SURPRISINGLY CONVENTIONAL


     Ivan Andrew Payawal's Table for Three (Vivamax, The IdeaFirst Company, 2024) follows successful couple Marlon (Topper Fabregas) and Paul (Arkin del Rosario) as they explore being a throuple with Jeremy (Jesse Guinto). There's little doubt that Table for Three bears few similarities to Payawal's Two and One (2022), as the film unfolds in a deliberate and surprisingly conventional manner that effectively prevents it from becoming anything more than a well-acted (and well-made) domestic drama. Payawal even seems to be going out of his way to prevent viewers from wholeheartedly embracing the spare narrative, as the director offers up a trio of underdeveloped protagonists that remain completely uninteresting virtually from start to finish. Not helping matters is Payawal's sporadic emphasis on oddball elements, as the film's tenuously authentic atmosphere is undoubtedly diminished significantly each and every time the filmmaker indulges his notorious sensibilities. Table for Three  feigns interest in its characters as three-dimensional beings layering them with dilemmas and hang-ups, but rarely gets deep enough under their skin to make them seem like more than devices in a socio-political thesis. That’s especially true of Jeremy, who receives the least attention and thus comes across as the most paper-thin of the film’s three protagonists and his featurelessness ultimately sabotages the increasingly tense threesome dynamic at play, since none of these people’s attractions to each other are ever fleshed-out or potently felt. 
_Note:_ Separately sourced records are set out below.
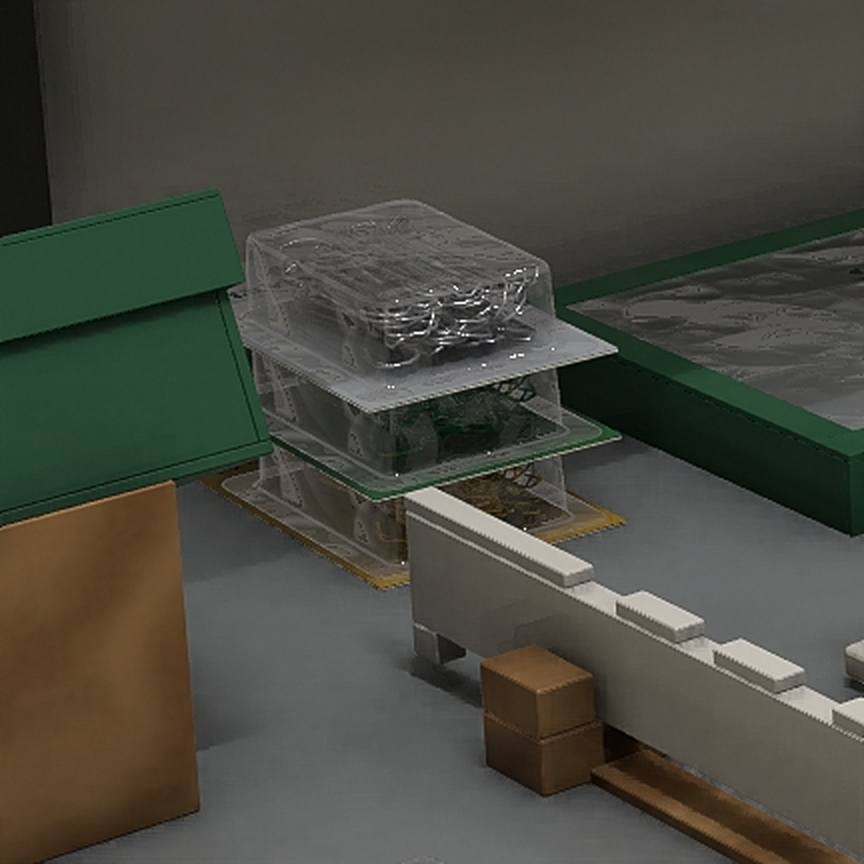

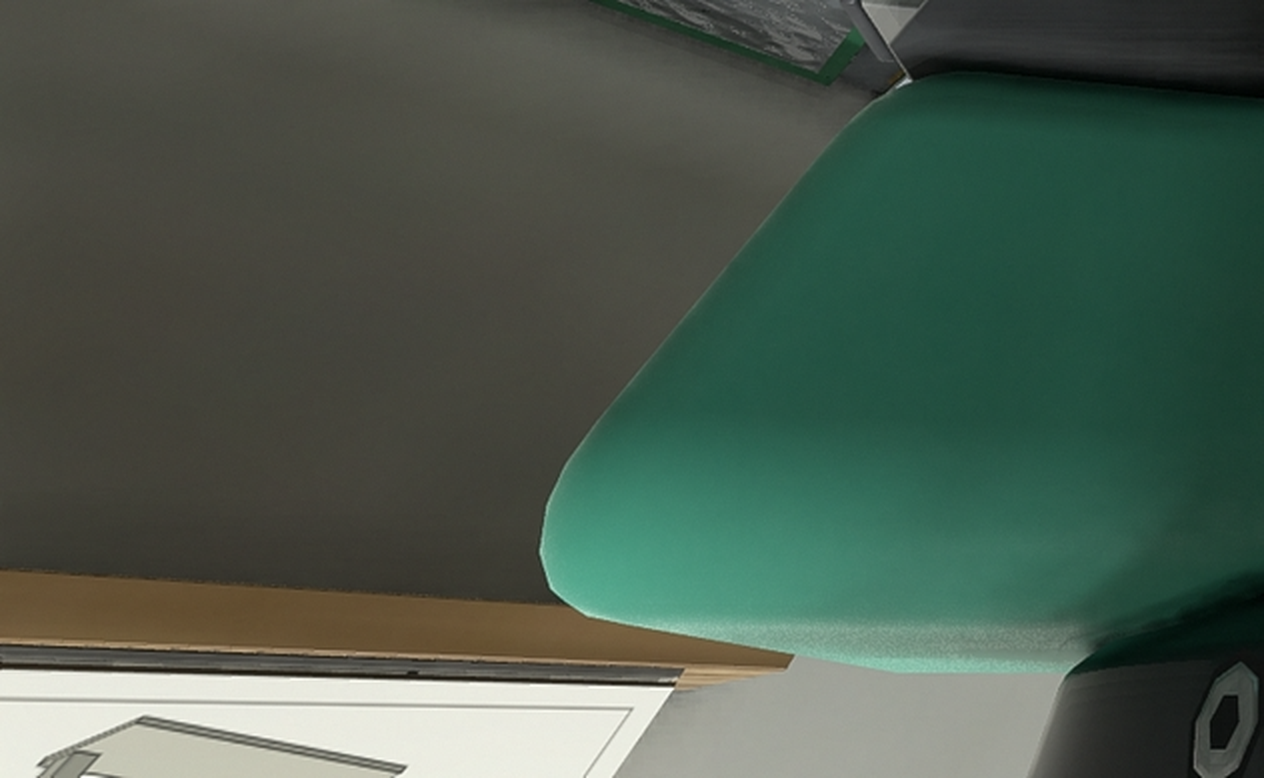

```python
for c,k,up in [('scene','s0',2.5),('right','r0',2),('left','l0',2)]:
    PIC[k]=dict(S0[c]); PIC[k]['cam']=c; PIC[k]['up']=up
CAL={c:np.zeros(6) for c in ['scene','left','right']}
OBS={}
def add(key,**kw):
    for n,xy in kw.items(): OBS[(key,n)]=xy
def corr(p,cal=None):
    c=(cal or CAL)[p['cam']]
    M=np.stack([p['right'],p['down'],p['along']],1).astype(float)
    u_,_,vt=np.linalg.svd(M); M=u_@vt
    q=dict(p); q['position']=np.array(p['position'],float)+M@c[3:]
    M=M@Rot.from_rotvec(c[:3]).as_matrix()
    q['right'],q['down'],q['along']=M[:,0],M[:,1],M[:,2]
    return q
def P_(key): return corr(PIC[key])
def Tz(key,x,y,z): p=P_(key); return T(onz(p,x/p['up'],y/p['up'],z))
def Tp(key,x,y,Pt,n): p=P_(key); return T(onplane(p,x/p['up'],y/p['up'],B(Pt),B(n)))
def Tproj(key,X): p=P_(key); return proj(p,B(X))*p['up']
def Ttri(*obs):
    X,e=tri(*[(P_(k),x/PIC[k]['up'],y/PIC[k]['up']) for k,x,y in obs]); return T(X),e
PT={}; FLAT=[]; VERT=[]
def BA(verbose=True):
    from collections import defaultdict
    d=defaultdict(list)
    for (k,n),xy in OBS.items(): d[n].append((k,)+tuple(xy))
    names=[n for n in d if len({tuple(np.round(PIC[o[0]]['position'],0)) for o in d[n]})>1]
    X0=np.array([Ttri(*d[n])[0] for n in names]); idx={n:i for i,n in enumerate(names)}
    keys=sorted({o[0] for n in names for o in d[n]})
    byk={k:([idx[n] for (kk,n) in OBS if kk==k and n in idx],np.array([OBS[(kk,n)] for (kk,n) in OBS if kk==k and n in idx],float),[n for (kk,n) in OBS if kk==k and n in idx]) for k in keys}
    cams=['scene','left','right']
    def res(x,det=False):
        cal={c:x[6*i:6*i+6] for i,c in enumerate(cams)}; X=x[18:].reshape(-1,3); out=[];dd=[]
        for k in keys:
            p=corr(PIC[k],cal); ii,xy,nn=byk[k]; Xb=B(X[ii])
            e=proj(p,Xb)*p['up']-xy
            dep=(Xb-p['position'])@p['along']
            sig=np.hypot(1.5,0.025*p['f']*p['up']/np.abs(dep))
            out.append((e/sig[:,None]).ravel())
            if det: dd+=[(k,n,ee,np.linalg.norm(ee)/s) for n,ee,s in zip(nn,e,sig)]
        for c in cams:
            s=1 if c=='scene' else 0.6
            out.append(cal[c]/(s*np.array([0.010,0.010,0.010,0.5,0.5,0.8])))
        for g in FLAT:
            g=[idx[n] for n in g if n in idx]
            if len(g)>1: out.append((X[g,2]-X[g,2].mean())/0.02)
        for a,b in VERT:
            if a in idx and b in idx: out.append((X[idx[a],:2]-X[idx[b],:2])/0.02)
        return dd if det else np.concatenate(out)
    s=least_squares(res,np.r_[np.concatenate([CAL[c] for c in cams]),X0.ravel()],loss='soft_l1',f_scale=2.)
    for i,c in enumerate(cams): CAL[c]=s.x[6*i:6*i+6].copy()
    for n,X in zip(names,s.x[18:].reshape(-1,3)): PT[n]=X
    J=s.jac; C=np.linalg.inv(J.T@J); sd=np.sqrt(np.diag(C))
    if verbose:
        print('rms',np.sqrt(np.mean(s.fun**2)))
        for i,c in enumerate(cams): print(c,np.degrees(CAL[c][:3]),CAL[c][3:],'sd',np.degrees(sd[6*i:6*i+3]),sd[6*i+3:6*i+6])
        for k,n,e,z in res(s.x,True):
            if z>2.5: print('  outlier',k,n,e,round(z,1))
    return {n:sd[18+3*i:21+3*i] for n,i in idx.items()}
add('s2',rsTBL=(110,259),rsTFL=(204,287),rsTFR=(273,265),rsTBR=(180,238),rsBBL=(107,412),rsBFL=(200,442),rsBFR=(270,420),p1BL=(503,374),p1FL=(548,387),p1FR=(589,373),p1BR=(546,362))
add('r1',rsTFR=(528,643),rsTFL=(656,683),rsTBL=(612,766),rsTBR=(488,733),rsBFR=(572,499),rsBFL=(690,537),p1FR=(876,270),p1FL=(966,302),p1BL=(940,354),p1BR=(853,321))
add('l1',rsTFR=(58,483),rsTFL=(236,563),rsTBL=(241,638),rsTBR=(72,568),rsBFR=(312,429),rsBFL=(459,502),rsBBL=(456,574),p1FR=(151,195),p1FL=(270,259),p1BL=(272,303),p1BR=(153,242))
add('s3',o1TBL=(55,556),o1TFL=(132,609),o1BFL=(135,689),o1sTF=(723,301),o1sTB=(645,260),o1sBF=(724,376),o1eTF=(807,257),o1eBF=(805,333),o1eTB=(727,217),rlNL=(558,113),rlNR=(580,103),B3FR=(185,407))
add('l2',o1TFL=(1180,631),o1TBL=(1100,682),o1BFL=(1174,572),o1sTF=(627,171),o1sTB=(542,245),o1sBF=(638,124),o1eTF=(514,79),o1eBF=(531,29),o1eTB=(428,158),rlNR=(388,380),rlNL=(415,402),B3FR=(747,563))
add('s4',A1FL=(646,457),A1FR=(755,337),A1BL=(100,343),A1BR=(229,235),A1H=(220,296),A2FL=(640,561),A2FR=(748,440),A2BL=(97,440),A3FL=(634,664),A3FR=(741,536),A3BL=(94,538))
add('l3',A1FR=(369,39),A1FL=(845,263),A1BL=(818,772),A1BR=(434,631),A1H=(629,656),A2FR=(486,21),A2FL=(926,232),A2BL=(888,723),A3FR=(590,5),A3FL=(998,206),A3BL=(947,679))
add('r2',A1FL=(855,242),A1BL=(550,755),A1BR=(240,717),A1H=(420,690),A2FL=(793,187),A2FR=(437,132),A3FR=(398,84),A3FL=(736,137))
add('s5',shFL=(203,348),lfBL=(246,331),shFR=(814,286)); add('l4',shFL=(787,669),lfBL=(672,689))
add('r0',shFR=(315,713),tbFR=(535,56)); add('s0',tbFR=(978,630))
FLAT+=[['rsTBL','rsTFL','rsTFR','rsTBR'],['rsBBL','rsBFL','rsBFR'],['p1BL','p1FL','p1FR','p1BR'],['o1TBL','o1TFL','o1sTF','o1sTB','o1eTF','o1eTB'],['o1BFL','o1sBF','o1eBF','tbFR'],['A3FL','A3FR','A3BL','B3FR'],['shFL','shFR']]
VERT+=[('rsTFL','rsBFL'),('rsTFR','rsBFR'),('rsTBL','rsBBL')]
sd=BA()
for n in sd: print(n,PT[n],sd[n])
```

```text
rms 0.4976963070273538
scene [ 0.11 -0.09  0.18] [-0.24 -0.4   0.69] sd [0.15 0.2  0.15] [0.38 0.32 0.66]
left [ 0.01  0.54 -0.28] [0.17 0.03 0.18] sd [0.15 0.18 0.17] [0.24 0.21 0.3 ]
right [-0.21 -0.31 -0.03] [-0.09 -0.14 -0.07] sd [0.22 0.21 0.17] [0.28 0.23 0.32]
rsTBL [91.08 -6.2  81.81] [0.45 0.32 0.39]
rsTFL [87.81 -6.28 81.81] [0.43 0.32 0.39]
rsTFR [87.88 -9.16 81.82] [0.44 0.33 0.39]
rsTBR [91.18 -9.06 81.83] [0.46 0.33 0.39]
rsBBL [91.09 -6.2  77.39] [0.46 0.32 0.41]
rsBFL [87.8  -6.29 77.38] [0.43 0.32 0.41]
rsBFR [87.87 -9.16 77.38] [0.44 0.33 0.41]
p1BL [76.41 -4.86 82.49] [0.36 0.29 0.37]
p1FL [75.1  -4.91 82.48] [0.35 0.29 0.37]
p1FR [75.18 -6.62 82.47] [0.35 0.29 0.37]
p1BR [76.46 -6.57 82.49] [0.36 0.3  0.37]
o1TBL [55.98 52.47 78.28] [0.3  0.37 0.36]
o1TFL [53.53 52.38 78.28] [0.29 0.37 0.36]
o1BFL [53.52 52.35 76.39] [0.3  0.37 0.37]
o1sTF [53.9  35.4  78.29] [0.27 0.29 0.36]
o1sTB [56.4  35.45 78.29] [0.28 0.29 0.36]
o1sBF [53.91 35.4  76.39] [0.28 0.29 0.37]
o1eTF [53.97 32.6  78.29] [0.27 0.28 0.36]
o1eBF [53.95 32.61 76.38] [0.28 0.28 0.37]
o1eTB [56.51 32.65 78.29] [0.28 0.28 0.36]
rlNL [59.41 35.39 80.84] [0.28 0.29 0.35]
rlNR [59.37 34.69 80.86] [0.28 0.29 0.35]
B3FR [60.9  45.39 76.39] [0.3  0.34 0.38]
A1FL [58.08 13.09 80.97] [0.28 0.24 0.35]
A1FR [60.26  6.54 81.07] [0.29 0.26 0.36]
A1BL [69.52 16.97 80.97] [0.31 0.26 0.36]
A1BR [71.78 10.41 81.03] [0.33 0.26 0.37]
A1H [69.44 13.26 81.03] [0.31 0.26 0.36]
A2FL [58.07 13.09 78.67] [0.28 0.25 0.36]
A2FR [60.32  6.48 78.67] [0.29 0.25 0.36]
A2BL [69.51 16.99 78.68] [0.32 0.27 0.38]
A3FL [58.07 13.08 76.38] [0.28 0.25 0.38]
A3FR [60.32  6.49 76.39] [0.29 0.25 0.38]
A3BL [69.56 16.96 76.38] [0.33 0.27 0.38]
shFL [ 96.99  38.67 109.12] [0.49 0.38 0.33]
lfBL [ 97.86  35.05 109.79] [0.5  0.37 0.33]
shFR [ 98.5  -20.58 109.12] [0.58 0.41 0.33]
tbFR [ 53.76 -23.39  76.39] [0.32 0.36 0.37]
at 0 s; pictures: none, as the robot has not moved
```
     Simplistic as its core may be, though, Payawal manages the not-inconsiderable feat of habitually distracting attention away from his material’s underlying didacticism through aesthetic dexterity providing the material with far more urgency than does its let’s-all-get-together plotting. Give credit to Payawal for trying to dissect a relationship and then build it up again. But despite its fascinating moments, one can't help but be frustrated when at times it switches away to pretentiousness. All the aesthetic tangents the director throws at us play as just that, tangents. To what is actually a slightly enervated drama of not-so-complicated romantic geometry, the the film is frequently ravishing in its visual construction making the drama go down easy. For all its complicating intrusions, Table of Three can’t help but register as somewhat less than the sum of its disparate parts. As Payawal frames them threading the waves in symmetrical compositions, he captures all the mystery and romance of a new relationship that isn’t necessarily communicated in the film’s less stylized sequences. For a while, Payawal gets by on his talent for conjuring up interesting exchanges. But no matter how hard he tries to make his characters distinctive, no matter how much he attempts to flesh them out through elucidating their interests, the drama they enact ultimately feels flat, the hermetic actions of hermetic conceptions of character. In a few tender moments, Payawal conjures up the feeling of necessity, but for most of the rest, it’s just eye-filling, soul-starving emptiness that no amount of intermittent assaults on the sensorium can paper over.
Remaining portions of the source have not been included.